On 16 November 1831, several months after the marriage, Barriga was playing with Teresa, the daughter of Sucre and Carcelén, in his arms, when she fell to the patio, hitting her head and dying instantly. Although there was some speculation that her death was intentional, most historians believe it was a tragic accident, citing Barriga's reputation as a kind and generous man, rather than bloodthirsty. Yet other historians believe that Teresa did not die in an accident at all, and instead succumbed to a stomach virus, a common cause of death in children her age during that time.
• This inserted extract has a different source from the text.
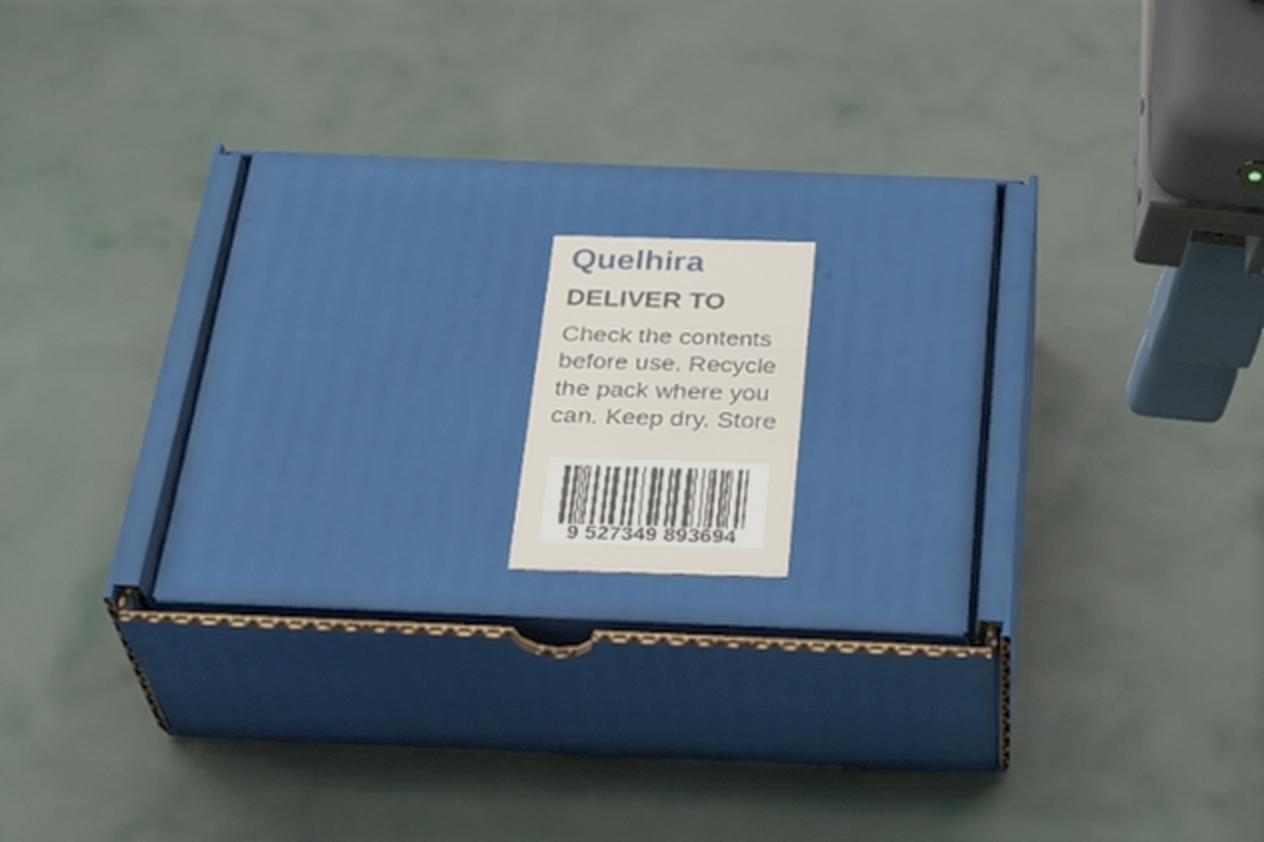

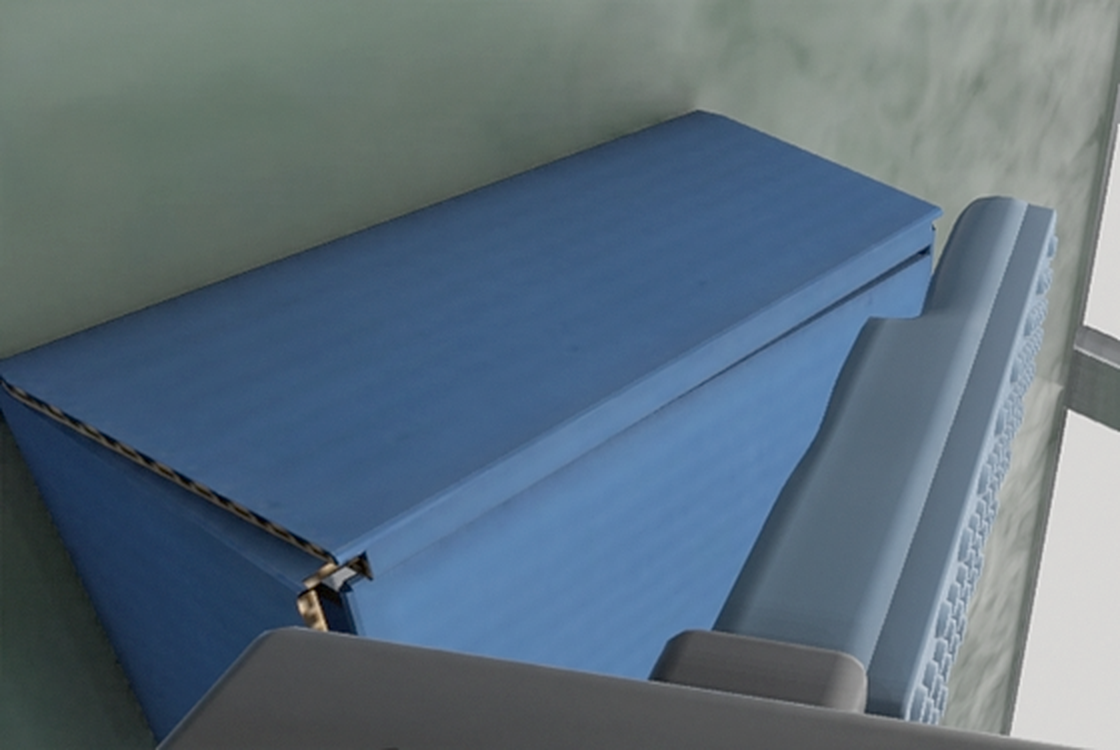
In 1832, Carcelén gave birth to Manuel Felipe Barriga y Carcelén de Guevara, her only child from the marriage. Barriga died 29 May 1850.

===Third marriage===
One year after the death of Barriga, Carcelén married a third time to José Baltazar Carrión Torres, a lawyer native to Loja. They had one child, Mercedes Soledad Carrión y Carcelén de Guevara, who did not make it to adulthood, likely due to problems related to the advanced age of her mother.

===Final years and death===
Felipe, Carcelén's only surviving child, married Josefina Flores Jijón, daughter of General Juan José Flores. Carcelén believed that General Flores had played a part in the murder of her first husband, and her relationship with her son suffered as a result of his marriage. Carcelén died on 15 December 1861 at the age of 56, and was buried in Quito. She was mourned throughout the city, where she was well-known for her charity towards the poor.